NEW DELHI Two Indian states have put sales of Swiss drugmaker Roche's blockbuster drug Avastin on hold, officials said on Tuesday, after it hampered the vision of 15 patients who used it for a condition it is not officially meant to treat.
Avastin is a cancer drug but is often used by doctors to treat vision loss even though it has not been approved by the U.S. Food and Drug Administration for that purpose. Studies have shown that eye injections of Avastin curb vision loss.
Roche's India unit said the company does not promote the use of Avastin for treatments for which it is not approved, but has initiated an internal investigation.
H.G. Koshia, the top drug controller in western Gujarat state, said he had directed distributors to recall one batch of the medicine given to the patients last week. Its samples were being tested following the incident at a hospital in Ahmedabad city.
Following an alert from Gujarat, southern Telangana state has ordered a freeze on all batches of Avastin being sold in the state, drug control official Surendranath Sai said.
"We are stopping other batches also till the dust settles," Sai told Reuters. "We will release only if declared standard and safe for use."
Many doctors around the world use Avastin "off label" to treat age-related macular degeneration, a leading cause of vision loss.
Such usage, Roche said in statement, "bears the risk of contamination and has already led to serious bacterial infections of the eye in other countries around the world".

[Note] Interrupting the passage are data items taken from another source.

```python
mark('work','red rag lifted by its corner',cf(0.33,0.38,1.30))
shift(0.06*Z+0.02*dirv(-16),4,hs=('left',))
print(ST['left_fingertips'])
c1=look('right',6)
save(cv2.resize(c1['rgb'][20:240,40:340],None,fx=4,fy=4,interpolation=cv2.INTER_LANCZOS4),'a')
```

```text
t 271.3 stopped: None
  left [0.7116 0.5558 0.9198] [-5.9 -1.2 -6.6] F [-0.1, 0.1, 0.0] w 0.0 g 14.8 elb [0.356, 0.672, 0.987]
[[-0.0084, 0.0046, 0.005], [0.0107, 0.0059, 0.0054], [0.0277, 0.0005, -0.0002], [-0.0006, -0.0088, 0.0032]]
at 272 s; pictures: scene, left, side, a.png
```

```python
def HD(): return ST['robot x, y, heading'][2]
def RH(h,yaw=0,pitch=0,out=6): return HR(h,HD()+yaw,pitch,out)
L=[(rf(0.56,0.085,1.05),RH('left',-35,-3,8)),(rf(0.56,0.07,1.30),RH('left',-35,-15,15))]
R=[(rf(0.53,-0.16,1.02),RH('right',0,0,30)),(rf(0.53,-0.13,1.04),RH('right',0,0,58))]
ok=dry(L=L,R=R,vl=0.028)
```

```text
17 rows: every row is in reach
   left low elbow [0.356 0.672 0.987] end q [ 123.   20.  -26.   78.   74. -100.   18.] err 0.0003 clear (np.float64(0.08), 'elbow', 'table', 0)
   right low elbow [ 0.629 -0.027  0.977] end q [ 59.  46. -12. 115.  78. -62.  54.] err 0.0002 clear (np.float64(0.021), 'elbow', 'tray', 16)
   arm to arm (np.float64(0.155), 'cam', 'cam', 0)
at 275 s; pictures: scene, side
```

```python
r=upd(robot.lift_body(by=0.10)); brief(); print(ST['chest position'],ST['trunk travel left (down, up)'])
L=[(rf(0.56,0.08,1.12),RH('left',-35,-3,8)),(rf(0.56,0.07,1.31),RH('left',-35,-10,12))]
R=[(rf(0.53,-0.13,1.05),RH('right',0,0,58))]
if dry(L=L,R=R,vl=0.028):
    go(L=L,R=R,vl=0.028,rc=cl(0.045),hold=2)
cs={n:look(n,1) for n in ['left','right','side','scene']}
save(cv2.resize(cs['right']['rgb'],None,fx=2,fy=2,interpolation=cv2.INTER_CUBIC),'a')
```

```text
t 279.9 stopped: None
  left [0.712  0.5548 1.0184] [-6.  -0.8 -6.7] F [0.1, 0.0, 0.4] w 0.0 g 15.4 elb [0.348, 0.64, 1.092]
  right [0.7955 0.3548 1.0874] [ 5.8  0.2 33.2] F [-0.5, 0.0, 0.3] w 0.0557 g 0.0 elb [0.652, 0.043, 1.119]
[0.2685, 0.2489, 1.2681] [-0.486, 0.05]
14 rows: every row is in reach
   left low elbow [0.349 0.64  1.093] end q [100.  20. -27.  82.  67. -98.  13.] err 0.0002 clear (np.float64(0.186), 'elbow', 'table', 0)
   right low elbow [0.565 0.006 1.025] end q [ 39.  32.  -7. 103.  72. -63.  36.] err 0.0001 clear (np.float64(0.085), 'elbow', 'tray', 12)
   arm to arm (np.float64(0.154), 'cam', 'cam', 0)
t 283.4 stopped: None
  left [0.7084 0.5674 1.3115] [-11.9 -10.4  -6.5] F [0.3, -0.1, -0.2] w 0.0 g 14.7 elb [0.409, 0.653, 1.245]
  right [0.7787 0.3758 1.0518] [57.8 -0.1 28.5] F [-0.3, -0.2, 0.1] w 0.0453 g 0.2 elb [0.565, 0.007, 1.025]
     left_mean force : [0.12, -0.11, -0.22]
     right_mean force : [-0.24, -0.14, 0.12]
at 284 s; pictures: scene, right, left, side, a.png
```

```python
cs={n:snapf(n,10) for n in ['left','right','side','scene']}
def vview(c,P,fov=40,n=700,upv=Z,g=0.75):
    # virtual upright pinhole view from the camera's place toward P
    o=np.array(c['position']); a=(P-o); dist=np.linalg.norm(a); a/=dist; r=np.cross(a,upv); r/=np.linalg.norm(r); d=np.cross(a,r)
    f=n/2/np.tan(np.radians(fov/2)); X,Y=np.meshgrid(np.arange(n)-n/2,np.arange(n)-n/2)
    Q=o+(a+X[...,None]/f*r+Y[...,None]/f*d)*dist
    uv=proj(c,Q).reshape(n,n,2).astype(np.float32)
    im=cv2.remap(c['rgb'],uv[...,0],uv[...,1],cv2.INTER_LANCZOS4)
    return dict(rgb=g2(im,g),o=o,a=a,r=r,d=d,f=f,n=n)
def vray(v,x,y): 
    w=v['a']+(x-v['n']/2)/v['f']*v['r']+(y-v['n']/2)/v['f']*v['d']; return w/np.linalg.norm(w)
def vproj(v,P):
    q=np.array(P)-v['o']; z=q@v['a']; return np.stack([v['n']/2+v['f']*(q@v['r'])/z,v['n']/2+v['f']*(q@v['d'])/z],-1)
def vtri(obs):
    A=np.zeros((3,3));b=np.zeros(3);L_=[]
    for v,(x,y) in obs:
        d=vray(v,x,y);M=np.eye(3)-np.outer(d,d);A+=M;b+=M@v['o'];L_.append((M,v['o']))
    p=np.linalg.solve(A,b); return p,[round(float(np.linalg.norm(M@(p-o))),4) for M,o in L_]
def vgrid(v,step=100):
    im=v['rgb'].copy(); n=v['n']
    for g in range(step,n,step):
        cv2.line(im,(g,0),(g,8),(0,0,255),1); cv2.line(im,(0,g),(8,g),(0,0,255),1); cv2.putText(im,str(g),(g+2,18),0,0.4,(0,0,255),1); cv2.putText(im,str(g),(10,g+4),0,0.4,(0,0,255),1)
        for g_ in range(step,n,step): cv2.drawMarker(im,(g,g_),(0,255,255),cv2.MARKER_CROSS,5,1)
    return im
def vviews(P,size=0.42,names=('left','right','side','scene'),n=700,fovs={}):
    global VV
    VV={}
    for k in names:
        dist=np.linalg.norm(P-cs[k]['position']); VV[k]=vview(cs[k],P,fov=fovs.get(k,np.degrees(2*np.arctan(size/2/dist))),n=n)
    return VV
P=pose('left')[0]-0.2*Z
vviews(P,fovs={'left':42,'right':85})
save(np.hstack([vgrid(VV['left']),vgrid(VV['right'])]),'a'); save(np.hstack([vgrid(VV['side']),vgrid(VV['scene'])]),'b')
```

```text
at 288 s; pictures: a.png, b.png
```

"Roche will cooperate fully with any investigations undertaken by the authorities ... We are taking the events in Gujarat very seriously," the statement said.
Fifteen patients at C.H. Nagri Municipal Eye Hospital in Ahmedabad underwent surgery last week after they reported swelling and pain in their eyes after being administered Avastin. Six patients are still in the hospital.
The hospital has administered the drug to 7,000 people over the last decade but has now stopped its usage, senior official Tejas Desai said.
Cases of shoddy medical treatment and spurious drugs are often reported in India, where the public health system remains overburdened and people, especially in smaller towns, struggle to access basic health services.
The hospital said all standard protocols were followed. Koshia, Gujarat's drug regulator, said they would need to ascertain whether the drug was a fake copy of Avastin.
(This story corrects paragraph 4 to clarify city of Ahmedabad is not Gujarat's state capital.)